B. The Offenses at Issue

¶ 23 As relevant here, a person commits identity theft if the person "[k]nowingly uses the personal identifying information, financial identifying information, or financial device of another without permission or lawful authority with the intent to obtain cash, credit, property, services, or any other thing of value or to make a financial payment." § 18-5-902(1)(a), C.R.S. 2023. As charged in this case, identity theft is a class 4 felony. § 18-5-902(2).

¶ 24 "A person commits criminal possession of a financial device if the person has in his or her possession or under his or her control any financial device that the person knows, or reasonably should know, to be lost, stolen, or delivered under mistake as to the identity or address of the account holder." § 18-5-903(1), C.R.S. 2023. As charged here, this offense is a class 2 misdemeanor. § 18-5-903(2)(a).

¶ 25 A "financial device" includes a credit card. § 18-5-901(6)(a), C.R.S. 2023.

C. Section 18-1-408(5)(a)

[10] ¶ 26 Poot-Baca argues that criminal possession of a financial device is a lesser included offense of identity theft under sec- tion 18-1-408(5)(a) (subsection 408(5)(a)). Pursuant to that provision, one offense is included in another charged offense when "[i]t is established by proof of the same or less than all the facts required to establish the commission of the offense charged." § 18-1-408(5)(a); see also Reyna-Abarca v. People, 2017 CO 15, ¶ 51, 390 P.3d 816. This test requires a court to "compare the elements of the statutes rather than the specific evidence used to sustain the charges in a particular case." People v. Welborne, 2018 COA 127, ¶ 8, 457 P.3d 71.

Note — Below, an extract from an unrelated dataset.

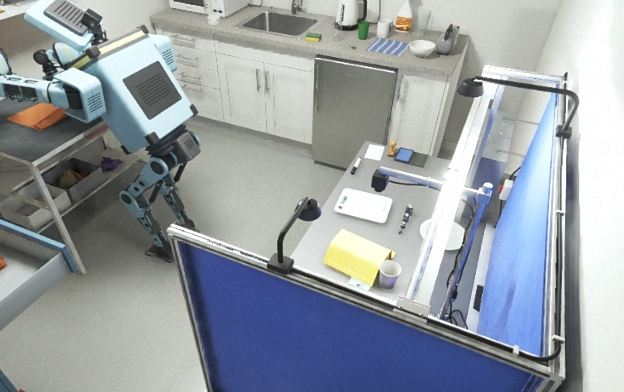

[11] ¶ 27 Under our supreme court’s interpretation of subsection 408(5)(a), "an offense is a lesser included offense of another offense if the elements of the lesser offense are a subset of the elements of the greater offense, such that the lesser offense contains only elements that are also included in the elements of the greater offense." Reyna-Abarca, ¶ 64. Our supreme court has since refined this "subset" test to clarify that there are two ways for an offense to be included in another for purposes of subsection 408(5)(a). See People v. Rock, 2017 CO 84, ¶ 16, 402 P.3d 472; Page v. People, 2017 CO 88, ¶¶ 10-11, 402 P.3d 468; see also Kern, ¶ 28; Welborne, ¶¶ 11-12.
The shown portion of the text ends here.